The time is the not-so-distant future, when the US's spiraling social freedoms have finally called down a reaction, an Iranian-style repressive "monotheocracy" calling itself the Republic of Gilead—a Bible-thumping, racist, capital-punishing, and misogynistic rule that would do away with pleasure altogether were it not for one thing: that the Gileadan women, pure and true (as opposed to all the nonbelieving women, those who've ever been adulterous or married more than once), are found rarely fertile.
Thus are drafted a whole class of "handmaids," whose function is to bear the children of the elite, to be fecund or else (else being certain death, sent out to be toxic-waste removers on outlying islands). The narrative frame for Atwood's dystopian vision is the hopeless private testimony of one of these surrogate mothers, Offred ("of" plus the name of her male protector). Lying cradled by the body of the barren wife, being meanwhile serviced by the husband, Offred's "ceremony" must be successful—if she does not want to join the ranks of the other disappeared (which include her mother, her husband—dead—and small daughter, all taken away during the years of revolt). One Of her only human conduits is a gradually developing affair with her master's chauffeur—something that's balanced more than offset, though, by the master's hypocritically un-Puritan use of her as a kind of B-girl at private parties held by the ruling men in a spirit of nostalgia and lust.

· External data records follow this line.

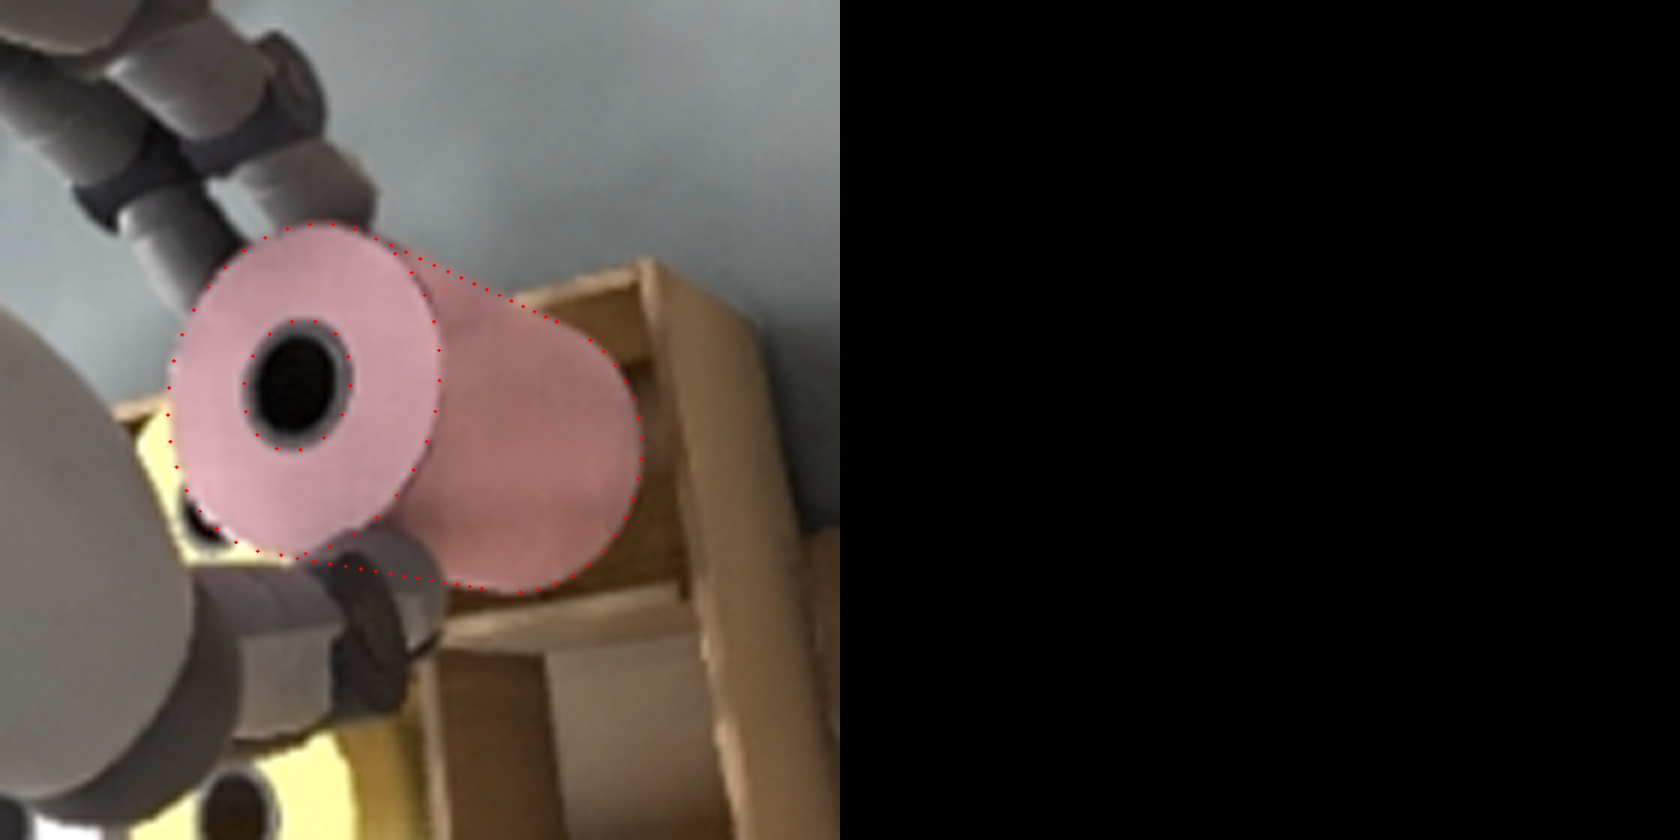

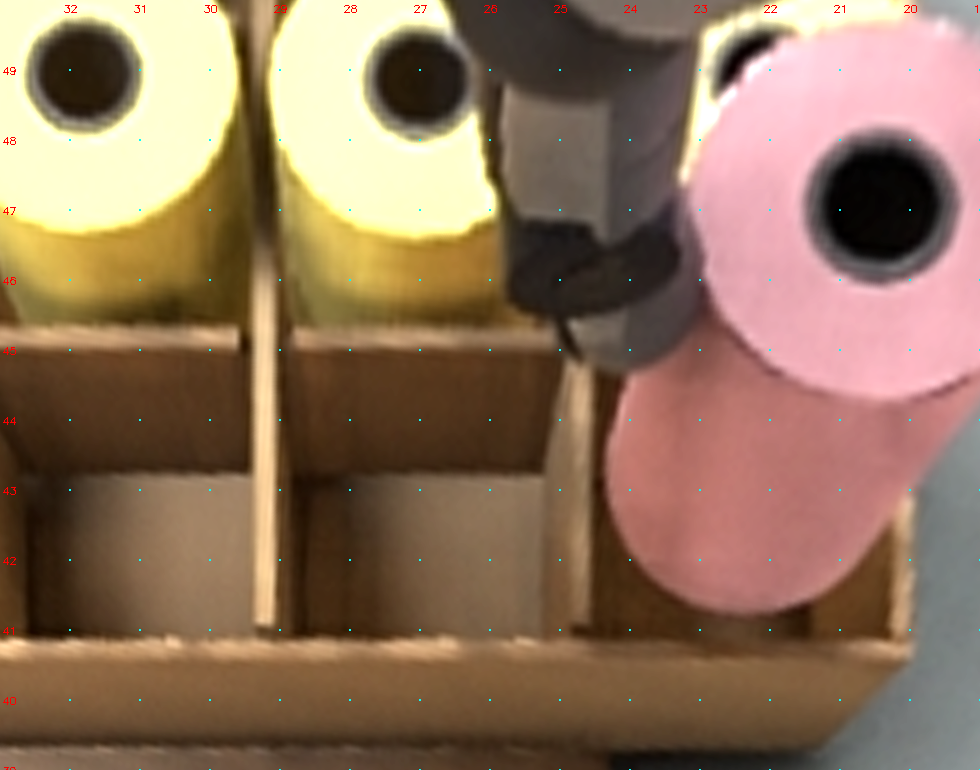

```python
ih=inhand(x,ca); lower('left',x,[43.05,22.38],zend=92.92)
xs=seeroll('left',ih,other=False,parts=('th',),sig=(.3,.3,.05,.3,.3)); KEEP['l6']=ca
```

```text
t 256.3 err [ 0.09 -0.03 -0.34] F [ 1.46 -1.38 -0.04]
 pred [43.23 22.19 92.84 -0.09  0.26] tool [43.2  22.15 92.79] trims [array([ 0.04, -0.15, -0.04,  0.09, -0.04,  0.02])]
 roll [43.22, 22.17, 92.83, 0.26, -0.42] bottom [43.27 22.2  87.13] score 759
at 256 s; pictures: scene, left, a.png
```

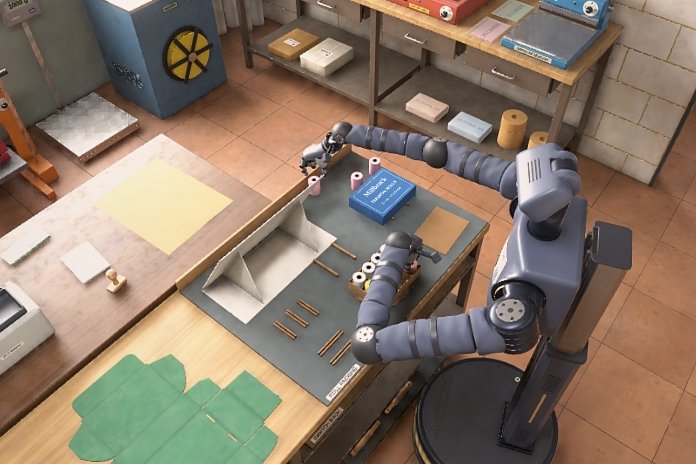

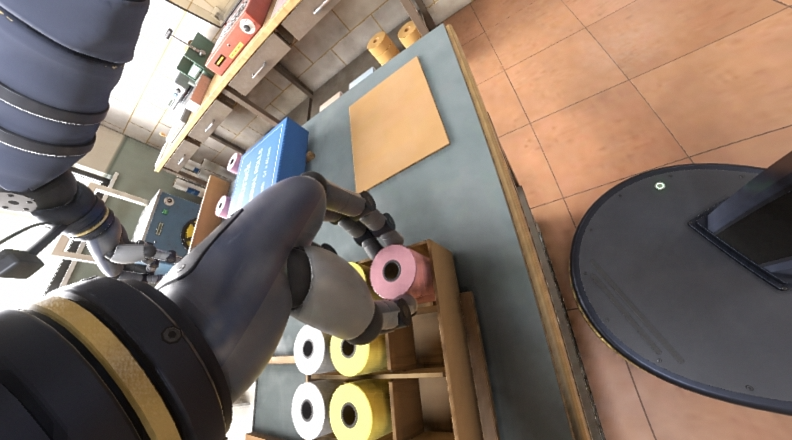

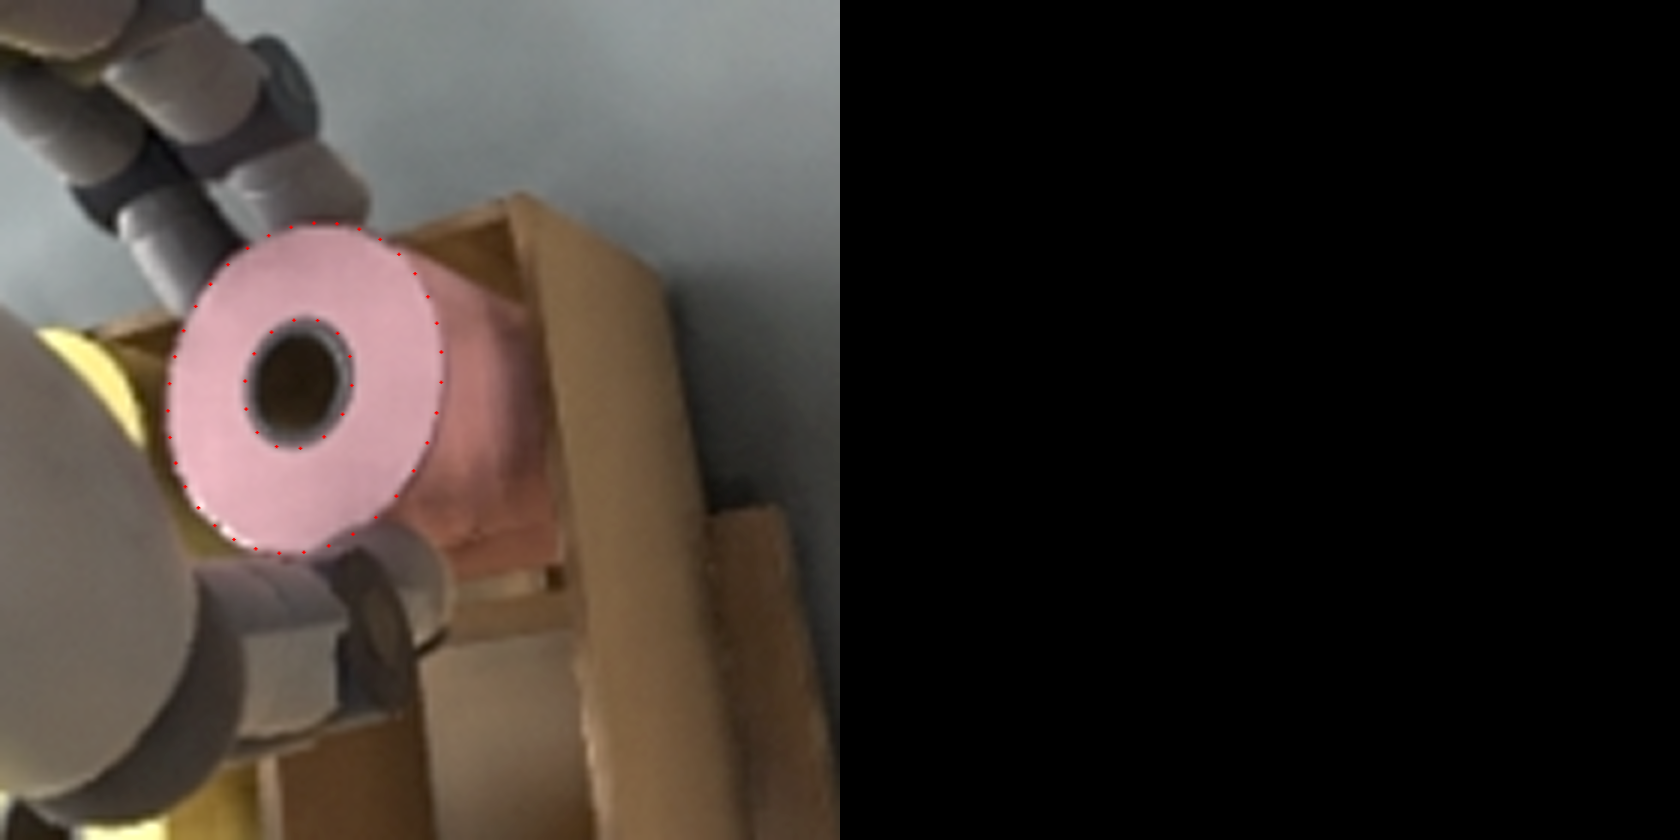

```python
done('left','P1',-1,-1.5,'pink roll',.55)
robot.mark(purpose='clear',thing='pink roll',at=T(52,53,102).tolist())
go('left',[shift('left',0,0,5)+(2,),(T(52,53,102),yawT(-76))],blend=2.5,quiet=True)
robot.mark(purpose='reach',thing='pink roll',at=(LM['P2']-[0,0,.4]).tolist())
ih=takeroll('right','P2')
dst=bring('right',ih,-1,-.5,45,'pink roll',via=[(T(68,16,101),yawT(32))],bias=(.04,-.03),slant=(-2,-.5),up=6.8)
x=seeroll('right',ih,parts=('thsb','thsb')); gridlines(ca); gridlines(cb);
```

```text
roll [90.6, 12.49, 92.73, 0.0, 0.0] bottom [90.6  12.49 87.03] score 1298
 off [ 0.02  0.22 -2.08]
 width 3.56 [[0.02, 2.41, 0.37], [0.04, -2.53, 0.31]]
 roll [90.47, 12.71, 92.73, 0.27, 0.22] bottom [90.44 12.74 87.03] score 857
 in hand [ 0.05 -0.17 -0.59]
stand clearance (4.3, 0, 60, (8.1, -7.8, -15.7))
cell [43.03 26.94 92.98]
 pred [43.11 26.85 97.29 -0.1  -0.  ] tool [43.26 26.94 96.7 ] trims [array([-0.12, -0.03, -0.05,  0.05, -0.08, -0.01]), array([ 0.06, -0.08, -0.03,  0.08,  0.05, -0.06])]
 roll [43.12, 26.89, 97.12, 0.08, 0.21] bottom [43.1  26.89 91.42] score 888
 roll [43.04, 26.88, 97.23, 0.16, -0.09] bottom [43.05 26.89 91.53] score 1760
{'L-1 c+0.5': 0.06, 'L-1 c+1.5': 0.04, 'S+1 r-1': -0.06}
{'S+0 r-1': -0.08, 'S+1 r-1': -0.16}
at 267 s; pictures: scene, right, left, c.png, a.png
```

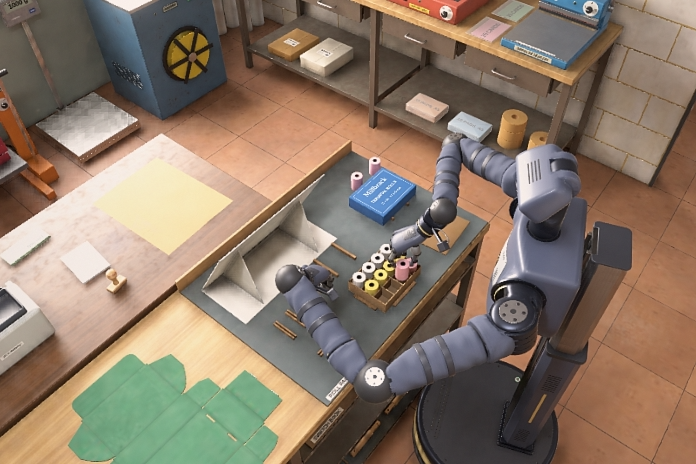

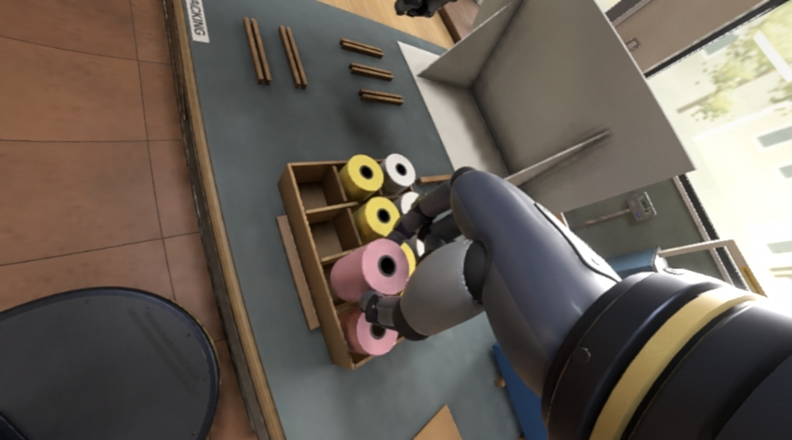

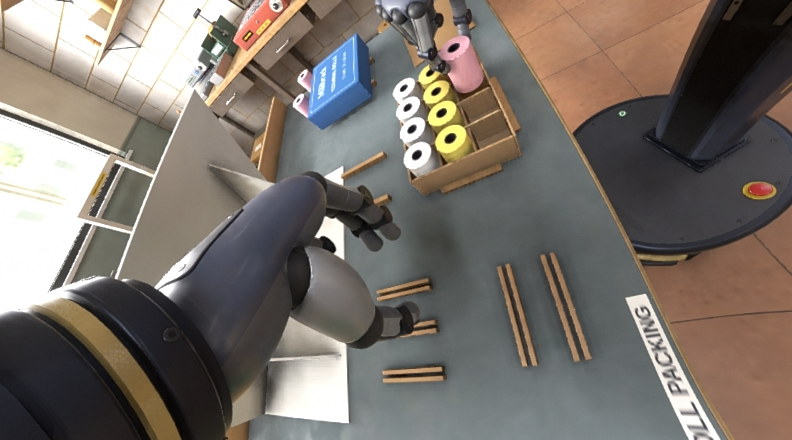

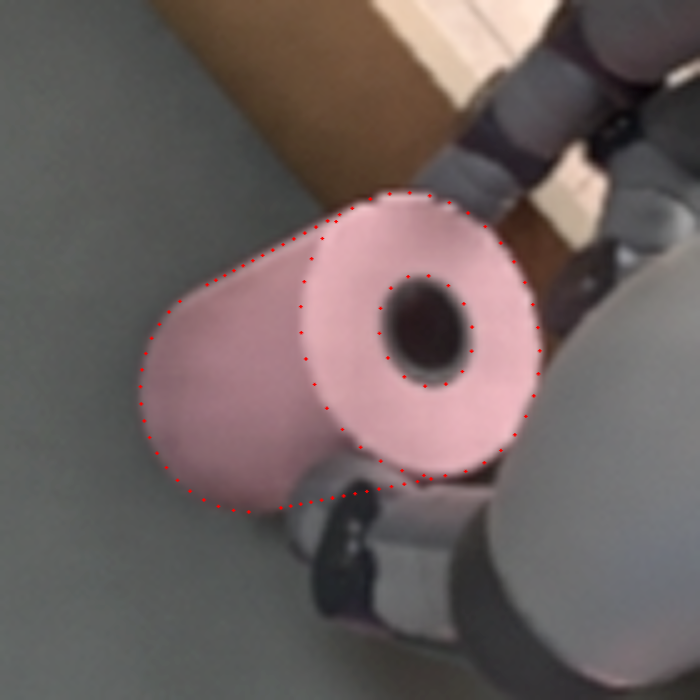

This latter relationship, edging into real need (the master's), is very effectively done; it highlights the handmaid's (read Everywoman's) eternal exploitation, profane or sacred ("We are two-legged wombs, that's all: sacred vessels, ambulatory chalices"). Atwood, to her credit, creates a chillingly specific, imaginable night-mare. The book is short on characterization—this is Atwood, never a warm writer, at her steeliest—and long on cynicism—it's got none of the human credibility of a work such as Walker Percy's Love In The Ruins. But the scariness is visceral, a world that's like a dangerous and even fatal grid, an electrified fence.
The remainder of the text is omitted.